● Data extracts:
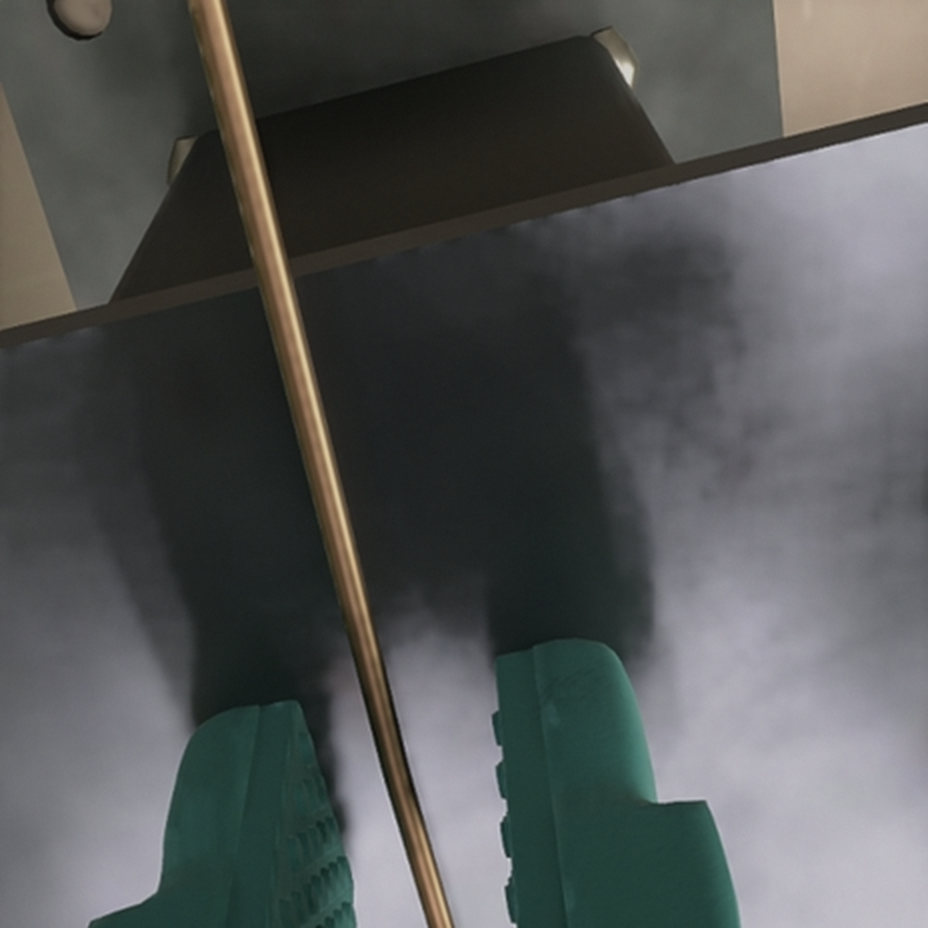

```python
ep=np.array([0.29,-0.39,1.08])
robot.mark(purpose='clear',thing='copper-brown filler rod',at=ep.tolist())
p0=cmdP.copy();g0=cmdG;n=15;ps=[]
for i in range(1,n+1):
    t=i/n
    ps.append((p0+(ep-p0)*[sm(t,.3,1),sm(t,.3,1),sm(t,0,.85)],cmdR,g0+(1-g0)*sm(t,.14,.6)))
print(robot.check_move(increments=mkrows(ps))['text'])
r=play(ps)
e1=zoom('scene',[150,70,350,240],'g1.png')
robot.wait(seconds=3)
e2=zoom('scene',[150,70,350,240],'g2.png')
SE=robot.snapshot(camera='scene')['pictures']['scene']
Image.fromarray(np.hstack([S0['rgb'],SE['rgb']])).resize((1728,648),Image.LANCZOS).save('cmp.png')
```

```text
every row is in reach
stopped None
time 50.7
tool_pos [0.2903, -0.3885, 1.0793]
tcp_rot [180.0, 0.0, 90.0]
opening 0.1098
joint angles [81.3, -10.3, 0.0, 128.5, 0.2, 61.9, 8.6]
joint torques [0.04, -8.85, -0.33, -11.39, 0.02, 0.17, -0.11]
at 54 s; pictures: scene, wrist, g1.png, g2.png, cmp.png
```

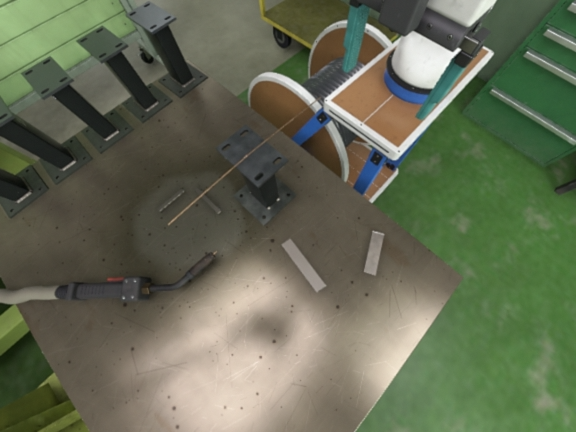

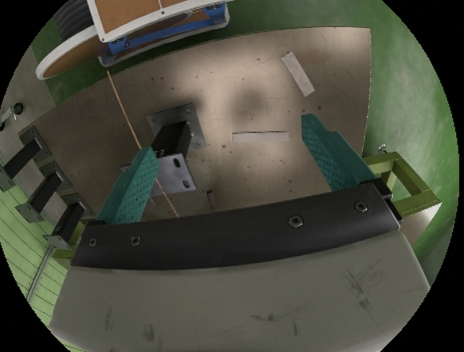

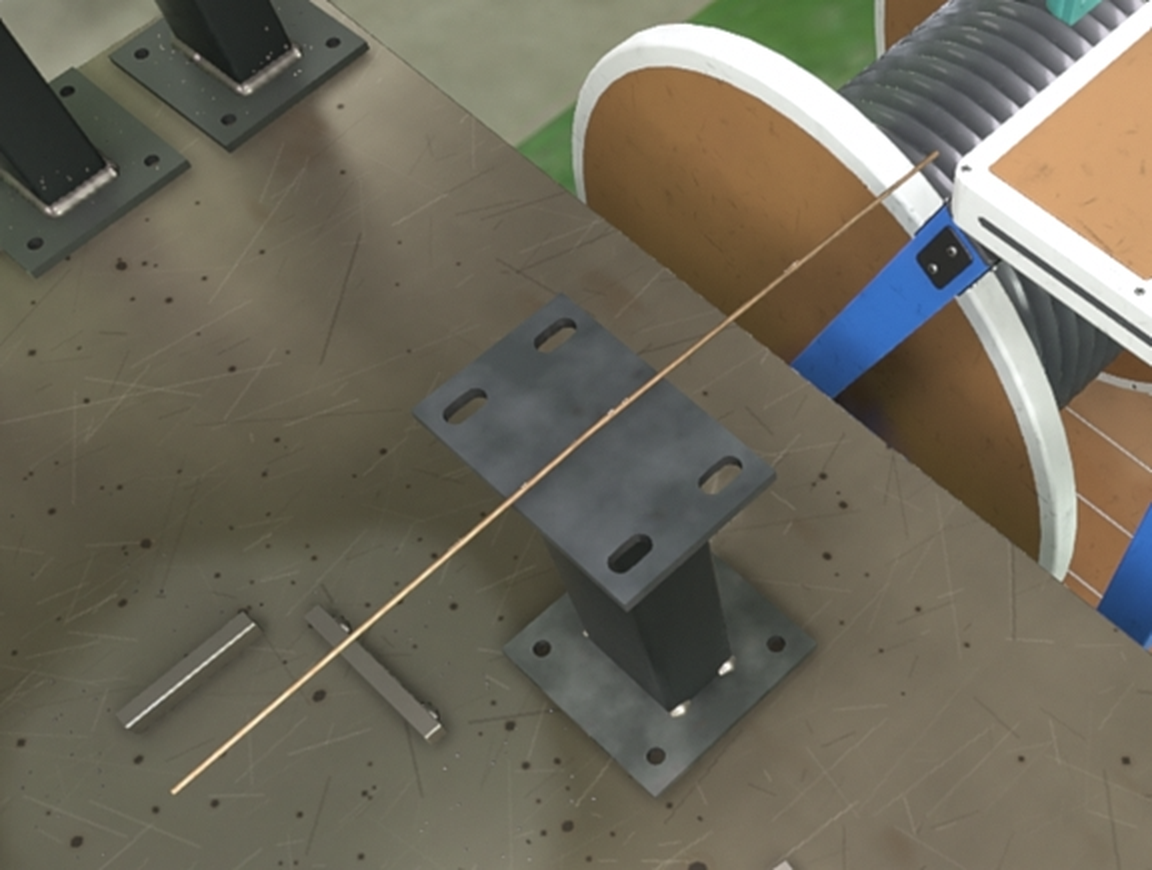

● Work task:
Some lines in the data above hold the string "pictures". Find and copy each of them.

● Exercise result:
SE=robot.snapshot(camera='scene')['pictures']['scene']
at 54 s; pictures: scene, wrist, g1.png, g2.png, cmp.png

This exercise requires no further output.